CAMPANIA: Il Vesuvio come contenitore di rifiuti
Una storia vera, nonostante le apparenze ...
La storia che vorrei raccontare riguarda non una città, ma un territorio. Il luogo è Terzigno, piccolo comune in provincia di Napoli, coinvolto, come tutta la Campania in quella storia di malaffare chiamata "emergenza rifiuti", che dovrebbe chiamarsi invece "crisi rifiuti" o "affaire rifiuti". Che c'entra Terzigno ? ...

Terzigno, 23 kmq. di cui soltanto un terzo occupato da costruzioni, ha buona parte del territorio comunale che ricade nel Parco Nazionale del Vesuvio. Quest'ultimo non serve che vi spieghi cos'è. Bene, un'oasi felice si potrebbe pensare.

Ma nell'estate del 2007 il capo della Protezione Civile Nazionale con il governo in carica di allora pensò di utilizzare le cave dismesse del Vesuvio come contenitori per i rifiuti. 
"Elementare" avrebbe detto Holmes. Purtroppo in passato le cave erano già state utilizzate come contenitori di rifiuti. Vi furono molte proteste.

Cambiò il governo. Pensate che quel proposito scellerato sia rientrato?

Macchè. Il proposito andò avanti. Ma questa volta il sindaco di Terzigno era totalmente favorevole alla discarica, nonostante una delibera del consiglio comunale avesse all'unanimità detto di no allo sversatoio.
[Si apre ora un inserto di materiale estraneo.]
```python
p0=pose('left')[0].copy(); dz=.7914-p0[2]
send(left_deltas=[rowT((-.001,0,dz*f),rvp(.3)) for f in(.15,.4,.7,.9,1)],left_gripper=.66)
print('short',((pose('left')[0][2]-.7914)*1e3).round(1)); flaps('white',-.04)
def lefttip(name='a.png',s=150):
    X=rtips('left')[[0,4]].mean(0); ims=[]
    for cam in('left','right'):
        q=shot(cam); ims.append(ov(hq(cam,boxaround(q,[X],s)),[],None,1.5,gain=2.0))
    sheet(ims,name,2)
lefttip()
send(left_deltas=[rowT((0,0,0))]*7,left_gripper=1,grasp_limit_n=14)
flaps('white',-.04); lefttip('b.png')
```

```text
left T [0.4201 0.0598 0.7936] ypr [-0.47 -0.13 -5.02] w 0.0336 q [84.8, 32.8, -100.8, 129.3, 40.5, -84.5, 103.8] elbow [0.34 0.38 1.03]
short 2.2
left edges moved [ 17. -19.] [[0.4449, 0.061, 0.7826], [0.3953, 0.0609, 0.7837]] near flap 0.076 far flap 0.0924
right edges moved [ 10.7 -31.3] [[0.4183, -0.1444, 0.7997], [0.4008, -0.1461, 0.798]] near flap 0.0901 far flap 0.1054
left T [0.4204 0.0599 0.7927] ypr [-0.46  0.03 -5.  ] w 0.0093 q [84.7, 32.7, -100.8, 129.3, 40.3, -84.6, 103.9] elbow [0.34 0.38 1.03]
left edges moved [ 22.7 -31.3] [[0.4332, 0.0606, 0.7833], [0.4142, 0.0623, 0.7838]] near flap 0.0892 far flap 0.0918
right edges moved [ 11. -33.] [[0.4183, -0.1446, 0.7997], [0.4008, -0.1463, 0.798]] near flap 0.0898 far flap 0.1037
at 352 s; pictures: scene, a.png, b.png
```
Continuarono le proteste, ma la discarica si fece, con la militarizzazione del sito, la cementificazione del Parco con la costruzione degli impianti che connettono ad una discarica.

Ora abbiamo uno sversatoio autorizzato per legge in un Parco Nazionale, con un impianto militarizzato, dove ... 
Ma forse vi sto annoiando. Mi rendo conto che la storia raccontata sembra assurda, che più assurda non si può.
Invece è la verità.
Vi invito a guardare - se volete - il blog che racconta di questo: Vesuvio e Nuvole - http://blog.libero.it/sottoilVesuvio, dove troverete alcune notizie.
Faccio parte di un comitato che dal 2007 si sta opponendo ad una simile assurdità. Abbiamo costituito una "rete" di associazioni e comitati di alcuni comuni vicini, interessati dallo stesso problema.